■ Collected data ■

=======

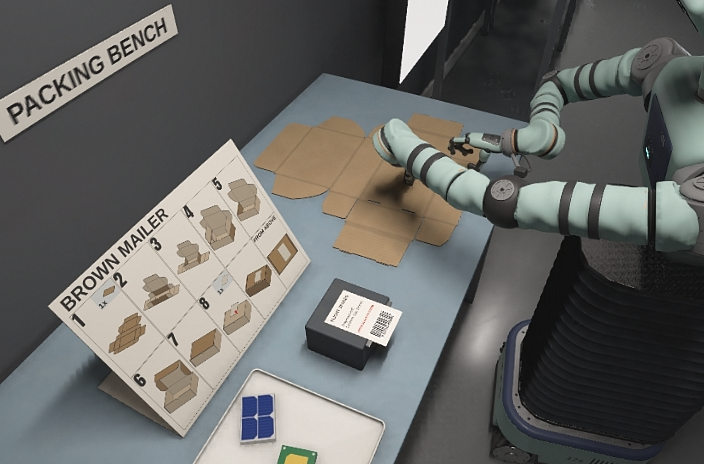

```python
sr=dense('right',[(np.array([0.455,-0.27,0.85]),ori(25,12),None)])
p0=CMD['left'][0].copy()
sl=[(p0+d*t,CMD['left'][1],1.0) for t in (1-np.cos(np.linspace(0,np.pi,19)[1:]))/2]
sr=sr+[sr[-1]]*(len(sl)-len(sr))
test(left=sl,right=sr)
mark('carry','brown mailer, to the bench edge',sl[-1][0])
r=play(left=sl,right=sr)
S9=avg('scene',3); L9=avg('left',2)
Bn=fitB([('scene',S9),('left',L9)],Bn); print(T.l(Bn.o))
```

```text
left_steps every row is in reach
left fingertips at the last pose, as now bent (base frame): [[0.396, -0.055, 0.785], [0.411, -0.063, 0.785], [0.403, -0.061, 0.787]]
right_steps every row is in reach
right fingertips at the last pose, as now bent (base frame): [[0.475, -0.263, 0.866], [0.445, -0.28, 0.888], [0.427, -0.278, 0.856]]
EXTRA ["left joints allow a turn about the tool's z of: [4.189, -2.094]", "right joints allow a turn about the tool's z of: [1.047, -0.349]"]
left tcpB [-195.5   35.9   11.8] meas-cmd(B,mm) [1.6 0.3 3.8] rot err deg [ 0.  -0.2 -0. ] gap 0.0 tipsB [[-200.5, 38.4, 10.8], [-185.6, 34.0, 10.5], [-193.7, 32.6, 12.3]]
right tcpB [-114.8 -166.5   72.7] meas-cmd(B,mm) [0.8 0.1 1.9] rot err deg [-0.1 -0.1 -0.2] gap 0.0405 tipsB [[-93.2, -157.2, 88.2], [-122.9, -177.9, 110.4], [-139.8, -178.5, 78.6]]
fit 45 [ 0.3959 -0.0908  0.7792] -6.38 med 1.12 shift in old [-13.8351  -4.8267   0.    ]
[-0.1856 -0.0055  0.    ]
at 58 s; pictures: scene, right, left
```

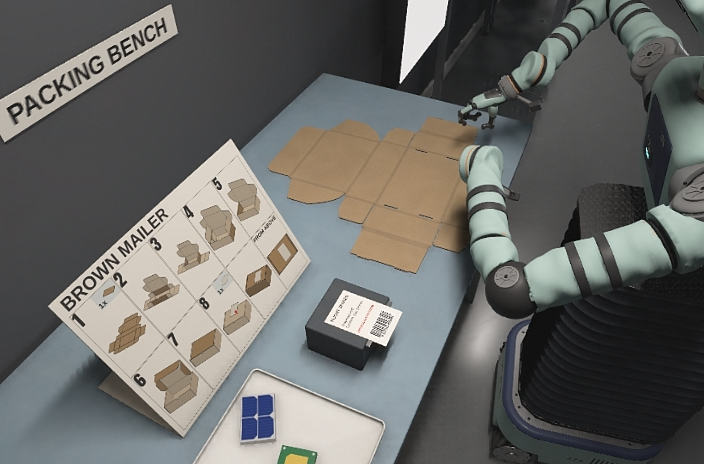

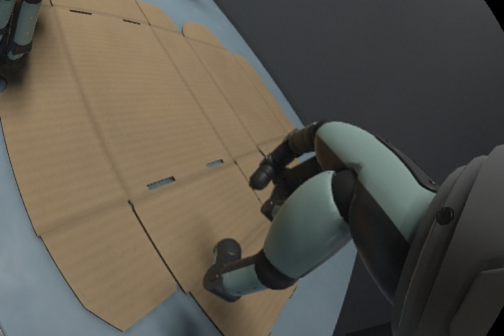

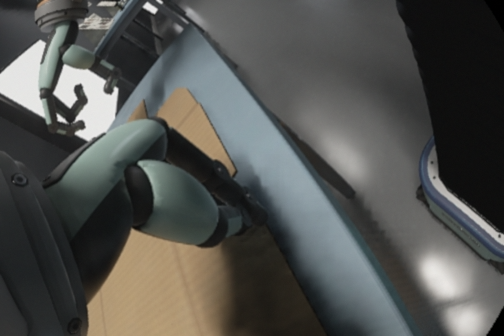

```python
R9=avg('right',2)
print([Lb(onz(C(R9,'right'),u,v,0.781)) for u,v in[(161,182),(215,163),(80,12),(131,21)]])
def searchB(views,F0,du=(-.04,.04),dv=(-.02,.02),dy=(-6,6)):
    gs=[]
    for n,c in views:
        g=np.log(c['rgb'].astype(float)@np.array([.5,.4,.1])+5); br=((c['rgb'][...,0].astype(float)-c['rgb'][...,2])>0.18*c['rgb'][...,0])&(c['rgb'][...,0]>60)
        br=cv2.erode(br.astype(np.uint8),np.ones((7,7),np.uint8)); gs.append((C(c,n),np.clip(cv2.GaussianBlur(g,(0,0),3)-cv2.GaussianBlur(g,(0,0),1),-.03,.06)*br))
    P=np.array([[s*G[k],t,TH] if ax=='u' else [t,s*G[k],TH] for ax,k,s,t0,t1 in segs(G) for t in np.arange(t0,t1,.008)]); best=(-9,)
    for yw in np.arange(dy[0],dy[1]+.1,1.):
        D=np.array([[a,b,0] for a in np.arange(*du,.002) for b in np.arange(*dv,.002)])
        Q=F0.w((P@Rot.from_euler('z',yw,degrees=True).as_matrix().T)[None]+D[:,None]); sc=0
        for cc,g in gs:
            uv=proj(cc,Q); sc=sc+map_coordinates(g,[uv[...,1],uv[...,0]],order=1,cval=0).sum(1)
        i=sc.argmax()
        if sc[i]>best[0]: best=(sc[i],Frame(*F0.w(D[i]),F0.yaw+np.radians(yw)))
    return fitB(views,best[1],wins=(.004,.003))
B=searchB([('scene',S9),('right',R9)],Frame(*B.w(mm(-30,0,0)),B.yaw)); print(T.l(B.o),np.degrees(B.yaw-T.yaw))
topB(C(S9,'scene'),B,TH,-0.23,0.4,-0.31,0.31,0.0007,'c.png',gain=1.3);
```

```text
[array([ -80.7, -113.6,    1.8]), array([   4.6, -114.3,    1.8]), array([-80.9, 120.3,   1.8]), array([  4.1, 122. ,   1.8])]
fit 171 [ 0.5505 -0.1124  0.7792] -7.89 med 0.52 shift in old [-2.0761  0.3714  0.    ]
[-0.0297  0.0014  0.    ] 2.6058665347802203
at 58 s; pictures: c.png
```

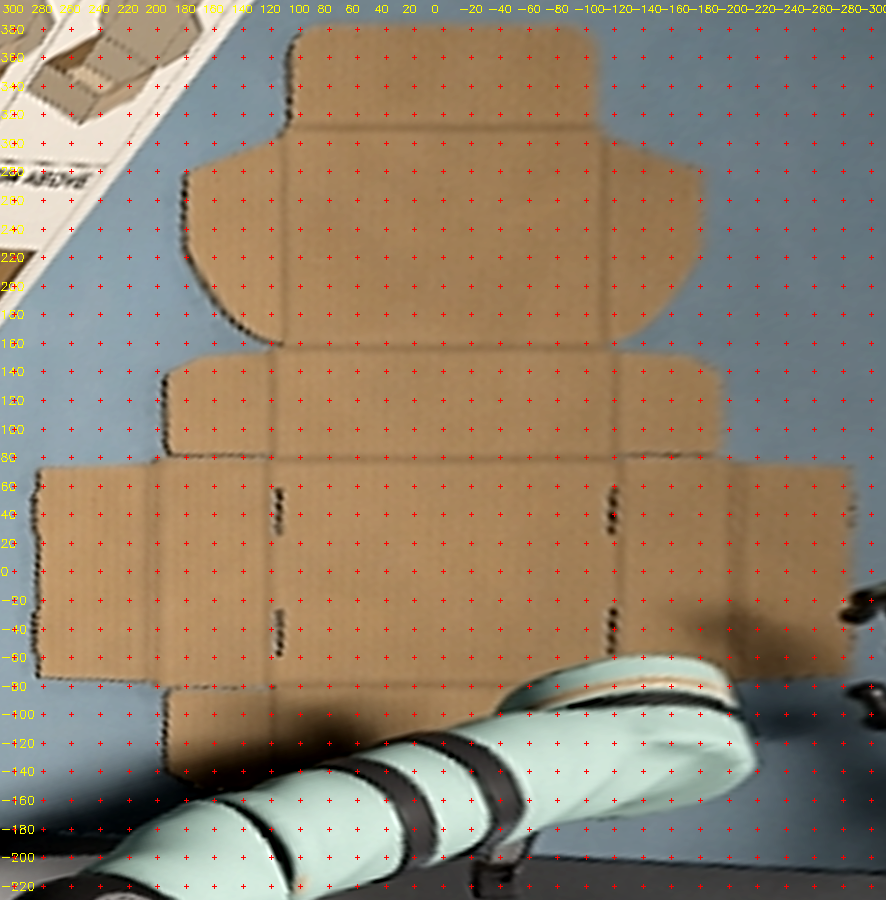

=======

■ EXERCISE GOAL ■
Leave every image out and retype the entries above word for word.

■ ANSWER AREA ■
```python
sr=dense('right',[(np.array([0.455,-0.27,0.85]),ori(25,12),None)])
p0=CMD['left'][0].copy()
sl=[(p0+d*t,CMD['left'][1],1.0) for t in (1-np.cos(np.linspace(0,np.pi,19)[1:]))/2]
sr=sr+[sr[-1]]*(len(sl)-len(sr))
test(left=sl,right=sr)
mark('carry','brown mailer, to the bench edge',sl[-1][0])
r=play(left=sl,right=sr)
S9=avg('scene',3); L9=avg('left',2)
Bn=fitB([('scene',S9),('left',L9)],Bn); print(T.l(Bn.o))
```

```text
left_steps every row is in reach
left fingertips at the last pose, as now bent (base frame): [[0.396, -0.055, 0.785], [0.411, -0.063, 0.785], [0.403, -0.061, 0.787]]
right_steps every row is in reach
right fingertips at the last pose, as now bent (base frame): [[0.475, -0.263, 0.866], [0.445, -0.28, 0.888], [0.427, -0.278, 0.856]]
EXTRA ["left joints allow a turn about the tool's z of: [4.189, -2.094]", "right joints allow a turn about the tool's z of: [1.047, -0.349]"]
left tcpB [-195.5   35.9   11.8] meas-cmd(B,mm) [1.6 0.3 3.8] rot err deg [ 0.  -0.2 -0. ] gap 0.0 tipsB [[-200.5, 38.4, 10.8], [-185.6, 34.0, 10.5], [-193.7, 32.6, 12.3]]
right tcpB [-114.8 -166.5   72.7] meas-cmd(B,mm) [0.8 0.1 1.9] rot err deg [-0.1 -0.1 -0.2] gap 0.0405 tipsB [[-93.2, -157.2, 88.2], [-122.9, -177.9, 110.4], [-139.8, -178.5, 78.6]]
fit 45 [ 0.3959 -0.0908  0.7792] -6.38 med 1.12 shift in old [-13.8351  -4.8267   0.    ]
[-0.1856 -0.0055  0.    ]
at 58 s; pictures: scene, right, left
```




```python
R9=avg('right',2)
print([Lb(onz(C(R9,'right'),u,v,0.781)) for u,v in[(161,182),(215,163),(80,12),(131,21)]])
def searchB(views,F0,du=(-.04,.04),dv=(-.02,.02),dy=(-6,6)):
    gs=[]
    for n,c in views:
        g=np.log(c['rgb'].astype(float)@np.array([.5,.4,.1])+5); br=((c['rgb'][...,0].astype(float)-c['rgb'][...,2])>0.18*c['rgb'][...,0])&(c['rgb'][...,0]>60)
        br=cv2.erode(br.astype(np.uint8),np.ones((7,7),np.uint8)); gs.append((C(c,n),np.clip(cv2.GaussianBlur(g,(0,0),3)-cv2.GaussianBlur(g,(0,0),1),-.03,.06)*br))
    P=np.array([[s*G[k],t,TH] if ax=='u' else [t,s*G[k],TH] for ax,k,s,t0,t1 in segs(G) for t in np.arange(t0,t1,.008)]); best=(-9,)
    for yw in np.arange(dy[0],dy[1]+.1,1.):
        D=np.array([[a,b,0] for a in np.arange(*du,.002) for b in np.arange(*dv,.002)])
        Q=F0.w((P@Rot.from_euler('z',yw,degrees=True).as_matrix().T)[None]+D[:,None]); sc=0
        for cc,g in gs:
            uv=proj(cc,Q); sc=sc+map_coordinates(g,[uv[...,1],uv[...,0]],order=1,cval=0).sum(1)
        i=sc.argmax()
        if sc[i]>best[0]: best=(sc[i],Frame(*F0.w(D[i]),F0.yaw+np.radians(yw)))
    return fitB(views,best[1],wins=(.004,.003))
B=searchB([('scene',S9),('right',R9)],Frame(*B.w(mm(-30,0,0)),B.yaw)); print(T.l(B.o),np.degrees(B.yaw-T.yaw))
topB(C(S9,'scene'),B,TH,-0.23,0.4,-0.31,0.31,0.0007,'c.png',gain=1.3);
```

```text
[array([ -80.7, -113.6,    1.8]), array([   4.6, -114.3,    1.8]), array([-80.9, 120.3,   1.8]), array([  4.1, 122. ,   1.8])]
fit 171 [ 0.5505 -0.1124  0.7792] -7.89 med 0.52 shift in old [-2.0761  0.3714  0.    ]
[-0.0297  0.0014  0.    ] 2.6058665347802203
at 58 s; pictures: c.png
```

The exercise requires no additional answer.